An External Calibration System for DBF Receiver Arrays at Ka-Band

The approach of phased arrays with digital beam forming (DBF) is interesting for satellite communication systems. However, a complex system of large-size arrays with more than 1000 channels is necessary. Thus, one of the most critical tasks is integrating and controlling a huge number of active and passive components in a compact system.
The topic of the present dissertation is the development and the analysis of an online calibration system with probes surrounding the DBF receiver array. In comparison to other concepts in literature, this so-called external concept is chosen for large-size arrays because of its low impact on the integration density and its moderate hardware complexity. This thesis discusses its applicability to the calibration of channel deviations and its extension to further include their mutual coupling in a joint procedure.
Three aspects of the calibration procedure for channel deviations are improved, namely the probe design, the model of the probe-receiver coupling, and the algorithmic part.
- The probes are realized as coaxial monopole antennas with an approximately omni-directional radiation pattern to improve their robustness against fabrication tolerances.
- An analytical model of the probe-receiver coupling is developed to enhance the accuracy with acceptable computational complexity.
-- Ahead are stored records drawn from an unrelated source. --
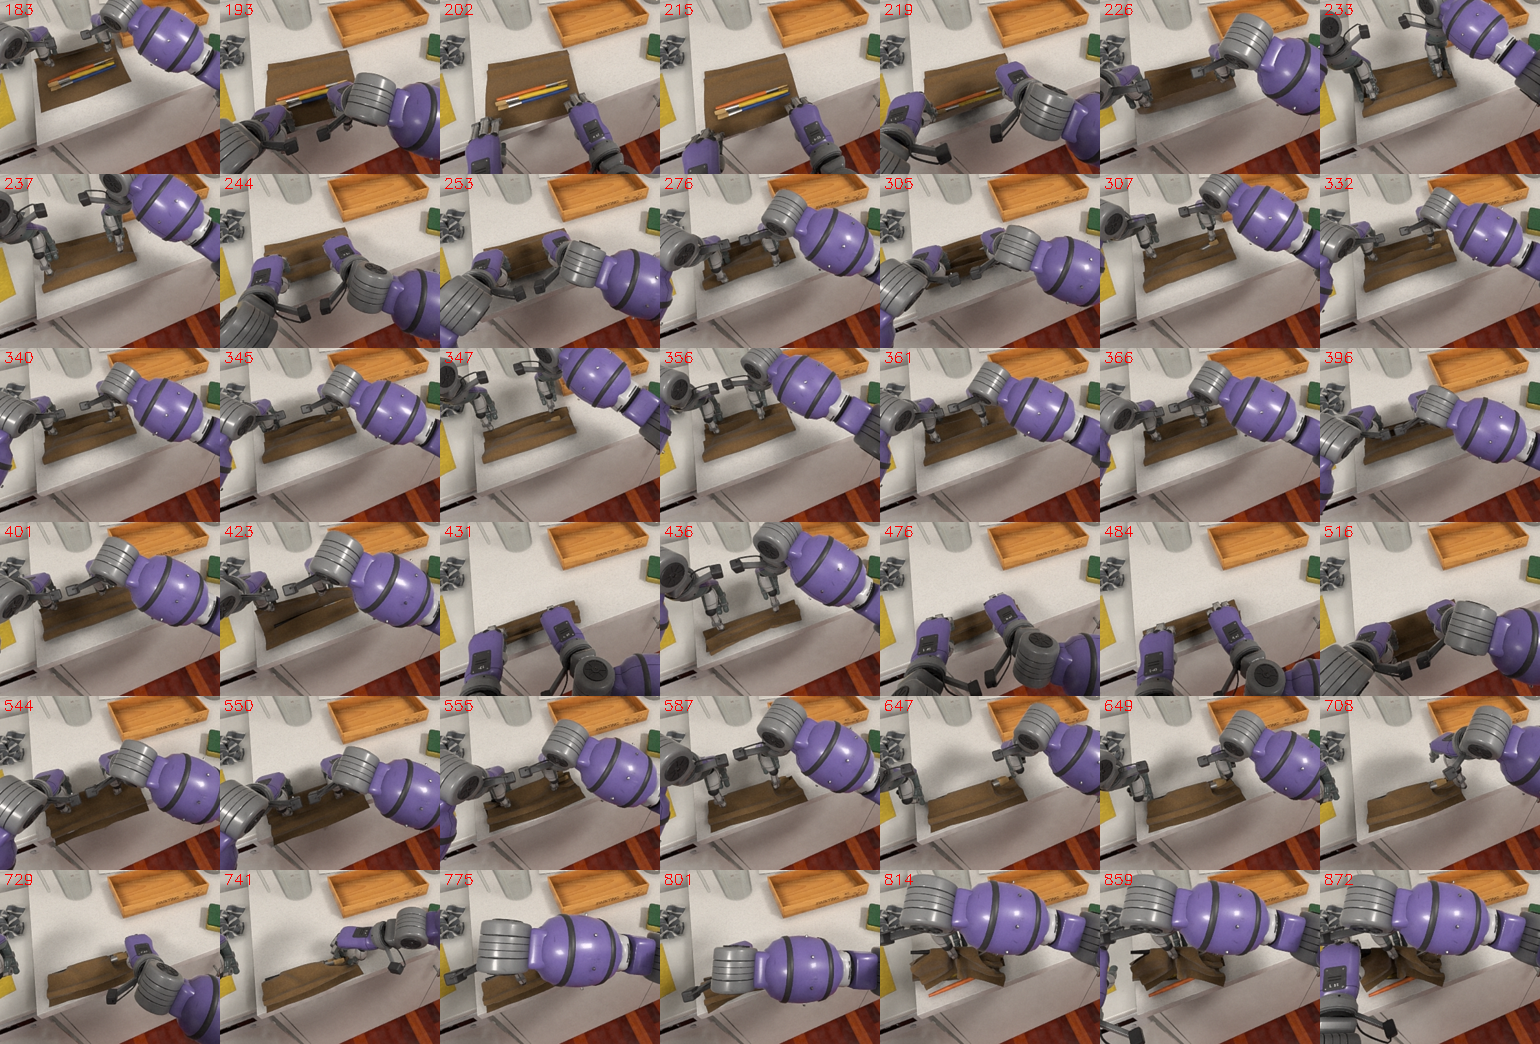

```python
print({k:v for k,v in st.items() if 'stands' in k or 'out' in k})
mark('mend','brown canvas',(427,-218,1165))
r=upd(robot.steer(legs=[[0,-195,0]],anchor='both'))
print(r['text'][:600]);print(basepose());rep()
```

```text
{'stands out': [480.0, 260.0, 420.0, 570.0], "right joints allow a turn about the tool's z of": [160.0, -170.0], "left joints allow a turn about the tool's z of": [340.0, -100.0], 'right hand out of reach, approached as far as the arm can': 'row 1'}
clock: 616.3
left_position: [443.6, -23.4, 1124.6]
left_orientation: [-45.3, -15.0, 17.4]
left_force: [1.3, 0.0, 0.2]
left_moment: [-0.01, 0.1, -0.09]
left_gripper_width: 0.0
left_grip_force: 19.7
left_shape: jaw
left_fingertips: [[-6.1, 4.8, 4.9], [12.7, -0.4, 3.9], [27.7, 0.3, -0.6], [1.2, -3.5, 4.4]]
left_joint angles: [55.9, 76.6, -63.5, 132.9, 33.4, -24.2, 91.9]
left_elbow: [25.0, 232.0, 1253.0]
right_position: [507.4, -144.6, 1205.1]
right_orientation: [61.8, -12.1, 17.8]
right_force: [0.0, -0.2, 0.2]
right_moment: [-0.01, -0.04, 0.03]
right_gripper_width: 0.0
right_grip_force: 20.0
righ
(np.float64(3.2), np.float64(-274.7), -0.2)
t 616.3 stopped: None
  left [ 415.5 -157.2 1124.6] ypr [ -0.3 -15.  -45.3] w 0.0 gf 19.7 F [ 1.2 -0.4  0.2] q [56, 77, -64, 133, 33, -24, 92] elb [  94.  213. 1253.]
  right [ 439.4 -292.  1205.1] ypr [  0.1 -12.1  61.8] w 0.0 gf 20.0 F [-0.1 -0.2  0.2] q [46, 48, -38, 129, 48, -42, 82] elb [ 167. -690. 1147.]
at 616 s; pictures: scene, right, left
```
- A combination of the arithmetical and the geometrical mean is proposed to improve the stability of the calibration procedure.

In addition, the concept is extended towards a joint calibration of the channel deviations and their mutual coupling. A simplified model of the coupling matrix of a receiver system is shown to be necessary to limit the hardware cost. Additionally, three decoupling algorithms are considered. The common Least-Square (LS) method is the first approach in case of a large number of probes and calibration signals with a high signal-to-noise-ratio (SNR). Furthermore, the necessity of at least one separate reference channel is demonstrated. In the second approach, the LS algorithm is complemented by a Principle Component Analysis (PCA). The accuracy is shown to be improved for a limited number of probes. However, the approach is suitable only for the calibration of small-size receiver arrays because of the required high signal-to-noise ratio (SNR) and the huge computational cost. Finally, an extension of LS with multiple reference receivers (MRR) is suggested to diversify the modeling errors and to achieve the best possible calibration accuracy for a limited SNR. Although the hardware cost is higher, this approach is relevant for the calibration of a large-size array.
The usefulness of the proposed calibration procedure is demonstrated in laboratory experiments with linear and planar receiver arrays. The correction of the main beam direction as well as the improvement of the side-lobe level of the receiver array are reported.
Finally, a tolerance analysis is performed to determine the technical requirements of the calibration system, such as the number of probes and reference channels or the required SNR of the calibration signals.